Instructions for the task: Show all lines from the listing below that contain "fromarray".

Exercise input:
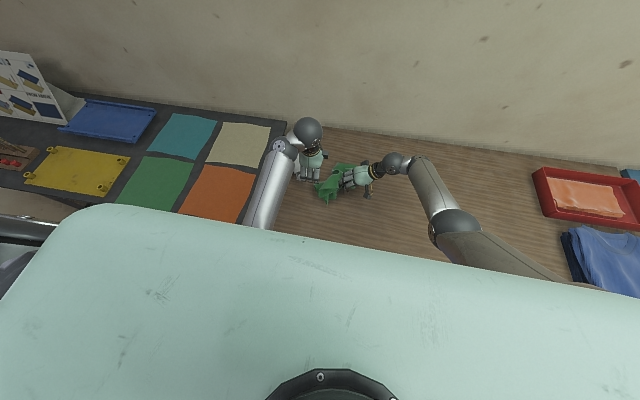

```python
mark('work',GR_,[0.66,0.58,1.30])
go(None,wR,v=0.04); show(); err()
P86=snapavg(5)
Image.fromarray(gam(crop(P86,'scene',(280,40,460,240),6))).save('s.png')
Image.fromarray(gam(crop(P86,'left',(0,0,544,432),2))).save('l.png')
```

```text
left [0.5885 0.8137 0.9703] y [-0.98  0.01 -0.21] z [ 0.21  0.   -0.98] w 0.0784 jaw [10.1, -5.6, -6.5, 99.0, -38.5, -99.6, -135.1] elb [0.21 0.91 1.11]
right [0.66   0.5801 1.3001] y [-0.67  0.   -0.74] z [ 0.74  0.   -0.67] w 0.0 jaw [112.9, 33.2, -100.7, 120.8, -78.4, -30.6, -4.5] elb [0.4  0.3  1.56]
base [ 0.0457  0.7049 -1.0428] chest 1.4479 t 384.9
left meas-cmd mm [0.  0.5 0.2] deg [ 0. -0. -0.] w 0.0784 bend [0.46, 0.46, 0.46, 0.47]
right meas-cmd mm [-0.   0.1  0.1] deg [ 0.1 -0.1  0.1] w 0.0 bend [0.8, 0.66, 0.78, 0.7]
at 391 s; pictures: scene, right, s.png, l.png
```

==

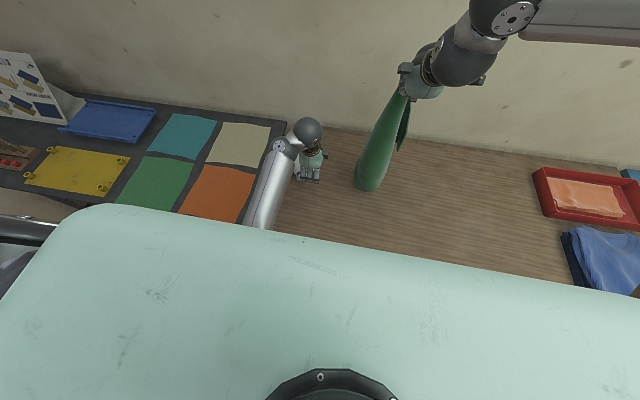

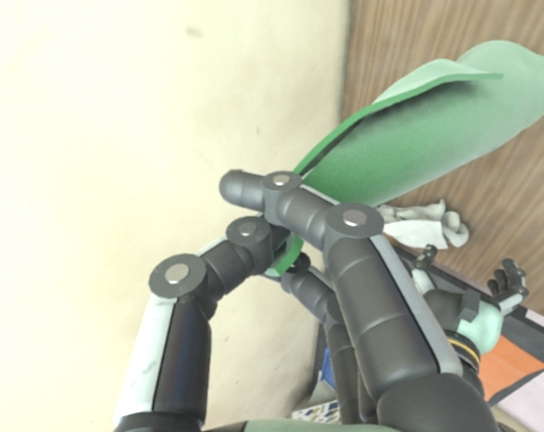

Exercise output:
Image.fromarray(gam(crop(P86,'scene',(280,40,460,240),6))).save('s.png')
Image.fromarray(gam(crop(P86,'left',(0,0,544,432),2))).save('l.png')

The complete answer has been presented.